There’s a curious letter in today’s Register-Star from Pierre Gontier, the former chair of the Columbia County Environmental Management Council (EMC). The letter praises Hilary Hawke for her reporting on the Harvard study of mercury levels among residents downwind of Lafarge.
Gontier coyly avoids saying what exactly he likes about the substance of the article, except that he found it more balanced, somehow, than other reports. But it’s not hard to guess what he’s driving at... Unlike most other articles on the topic, Hawke’s report for the Register repeatedly focuses on the notion that the Harvard report was “inconclusive.”
Other papers, such as the The Albany Times-Union, came away from the Harvard presentation with a very different impression: that the report had indeed found elevated mercury levels among residents of Ravena, which plays host to the Lafarge plant. By contrast with the Register’s insistent focus on doubts (which so delighted Gontier), the T-U’s headline and subhead read:
Town sees mercury spike
Blood, hair samples of people who live near the Lafarge plant raise health, safety concerns
Naturally, credible scientific researchers will always be careful to note that there are uncertainties in any topic of study more controversial than whether the earth orbits the sun. As such, the Harvard researchers clearly suggested that these elevated mercury levels have been pinpointed, more study to identify the source(s) should be done. Whether the culprit is the Lafarge stack—already acknowledged as one of the largest industrial emitters of mercury in all of New York State—is something that folks like Gontier probably would rather not find out.
Now, given his history of cheerleading for the cement industry in our area, Gontier’s praise for the Register’s preferred spin isn’t terribly surprising. During his tenure as EMC chair, the volunteer committee rarely met, and was made up almost entirely of representatives unlikely to question industry.

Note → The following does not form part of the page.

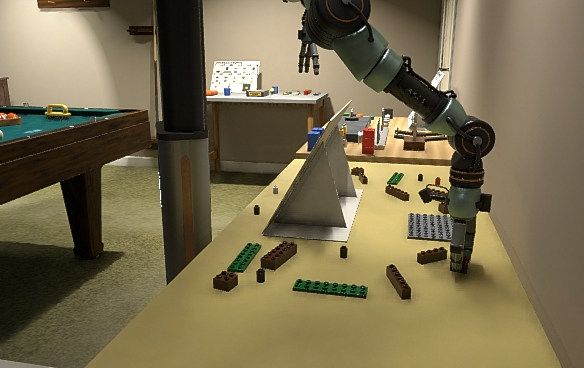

Gontier got himself in a bit of a tangle during the SLC review, when he sent a letter on Management Council stationery to Administrative Law Judge Helene Goldberger, endorsing the Greenport project in terms lifted pretty much verbatim from the company's own literature. Among his more absurd reasons for supporting the project? Because he was glad that the location would not result in a loss of "greenspace," even though the mining plan would result in turning hundreds of forested acres into vast, open pits.

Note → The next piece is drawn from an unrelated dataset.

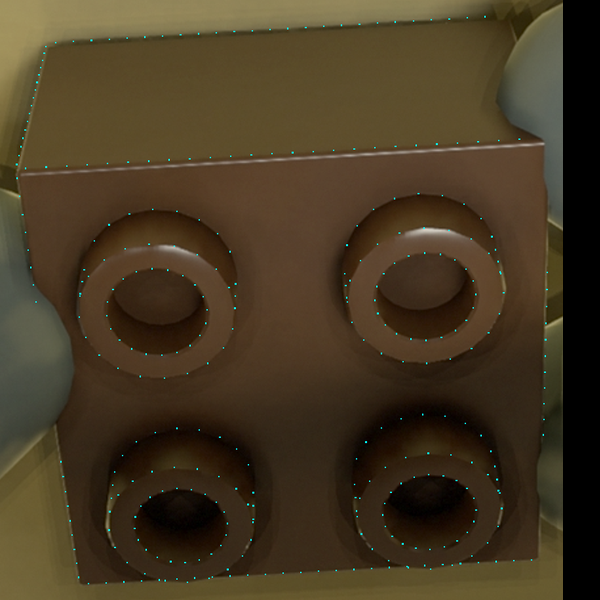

But more than the absurdity of Gontier's arguments or the lack of originality in his wording, the main problem was that he'd never actually had the EMC research or vote upon taking a position on the project prior to sending his endorsement to the Judge. Indeed, during the course of the nearly seven-year controversy, the three dozen groups challenging the project were never invited by Gontier to present their research (which ultimately was ratified by State officials) to him or the EMC as a group.
When the provenance of this letter was then challenged in 2001, SLC’s attorney's hurriedly relayed a statement from Gontier to the Judge, saying that this endorsement was his own opinion, not that of the EMC—though without ever acknowledging the sleight-of-hand of submitting such puffery on official letterhead. (He was not heard from again in the remainder of the process, which lasted into 2005.)
On a slightly happier note, the EMC has become relatively more active and balanced since Gontier’s departure, for example issuing a 2009 report expressing concern about the increased use of outdoor wood boilers for heating.